I couldn’t help but laugh. His opinions were like those of a child. He had excised the gods from nature, which I confess is a reasonable stance to make. They are horribly unnatural parasites, but not the way he conceived of it. The man spoke like an atheist in denial. I supposed he thought the heart of a city was the courthouse or something of the like, rather than the temples and shrines. Part of me wondered whether he understood the function of a heart, literal or poetical.
Jacque took my laughter as agreement, and continued his spiel. He even leapt up, bottle in hand, pacing the room. “With the advent of settlements, man’s wisdom came to use, and he mixed his labor with the things of nature–”
“Making them his own, yes. I’m the one who wrote on that subject, some years ago.”
“Yes! And as it is man’s nature to die after so many years, his creations outlast him, and by vulgar tradition, these things fall to the children of the creator. From that advantage, they first begin to rob and extort their fellows. One small advantage is plied to a larger advantage, and so on over the years, decades, centuries, into this!” The writer threw his arms to either side, sloshing red wine across the rugs. He probably broke some maid’s heart, but he did so without fear because he had besotten the youngest of the ladies Ashe and she could never see anything wrong with him.
“Please, if you would, answer an old man this question. What would you have done about these vulgar traditions?
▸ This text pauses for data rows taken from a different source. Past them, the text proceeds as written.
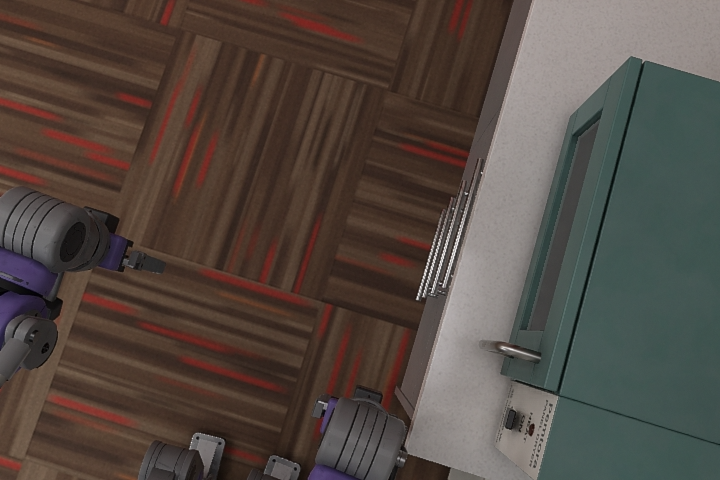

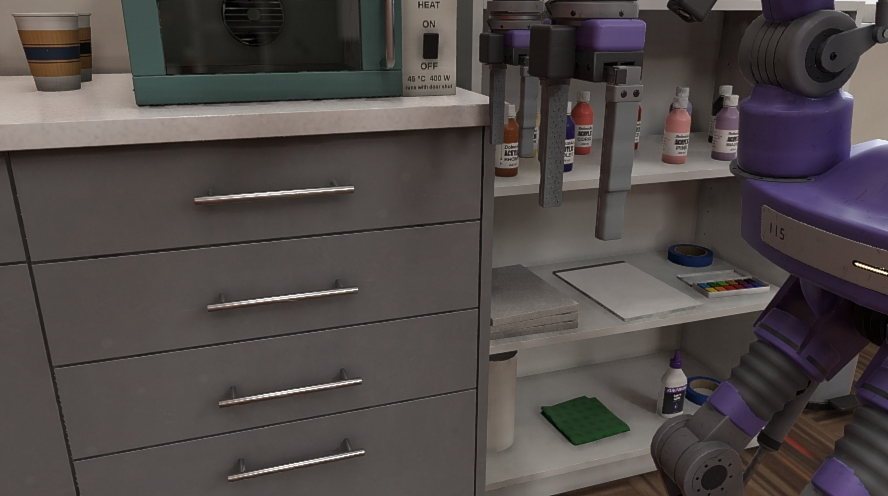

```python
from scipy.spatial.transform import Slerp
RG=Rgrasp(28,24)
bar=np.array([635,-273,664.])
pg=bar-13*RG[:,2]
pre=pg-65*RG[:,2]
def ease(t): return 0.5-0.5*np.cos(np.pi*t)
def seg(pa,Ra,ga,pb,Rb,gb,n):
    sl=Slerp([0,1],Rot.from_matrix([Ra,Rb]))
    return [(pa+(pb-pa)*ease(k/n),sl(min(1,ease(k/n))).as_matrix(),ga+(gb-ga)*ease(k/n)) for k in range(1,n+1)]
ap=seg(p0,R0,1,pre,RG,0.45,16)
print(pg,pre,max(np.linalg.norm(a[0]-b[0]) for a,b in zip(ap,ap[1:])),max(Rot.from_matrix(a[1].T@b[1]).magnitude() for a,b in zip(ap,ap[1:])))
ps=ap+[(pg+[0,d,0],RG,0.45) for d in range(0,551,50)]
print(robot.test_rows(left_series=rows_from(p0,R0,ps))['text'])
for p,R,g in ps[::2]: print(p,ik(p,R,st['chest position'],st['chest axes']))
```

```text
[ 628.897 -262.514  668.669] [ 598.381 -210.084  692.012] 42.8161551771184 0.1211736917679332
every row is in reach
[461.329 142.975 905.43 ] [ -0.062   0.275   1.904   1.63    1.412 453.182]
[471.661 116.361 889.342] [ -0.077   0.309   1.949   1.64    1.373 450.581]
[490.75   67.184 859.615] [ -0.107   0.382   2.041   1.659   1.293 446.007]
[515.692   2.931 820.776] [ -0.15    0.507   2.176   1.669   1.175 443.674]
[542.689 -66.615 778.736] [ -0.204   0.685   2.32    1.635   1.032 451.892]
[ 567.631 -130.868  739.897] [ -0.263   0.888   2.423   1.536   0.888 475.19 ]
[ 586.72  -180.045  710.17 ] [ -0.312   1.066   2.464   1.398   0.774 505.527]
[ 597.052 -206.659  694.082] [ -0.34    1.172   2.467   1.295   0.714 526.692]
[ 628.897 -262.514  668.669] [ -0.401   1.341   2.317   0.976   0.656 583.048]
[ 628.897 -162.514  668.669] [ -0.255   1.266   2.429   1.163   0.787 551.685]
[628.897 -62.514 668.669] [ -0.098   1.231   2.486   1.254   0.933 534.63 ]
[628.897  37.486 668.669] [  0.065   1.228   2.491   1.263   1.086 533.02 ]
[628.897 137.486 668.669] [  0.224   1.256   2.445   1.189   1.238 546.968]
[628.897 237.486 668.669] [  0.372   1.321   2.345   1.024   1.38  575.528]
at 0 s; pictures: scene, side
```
The ones which have so comfortably kept you fed and drunk?”
“Destroy them,” Jacque said, without a moment’s hesitation. “Wipe the slate clean and let us, in our cities, set society straight by rational thought. We’ve centuries of practice at it now. We wouldn’t make such a broken society as this.”
“So you think you can reason your way to utopia?”
“Not me alone. The will of the people can however. Didn’t I tell you? I believe in democracy.”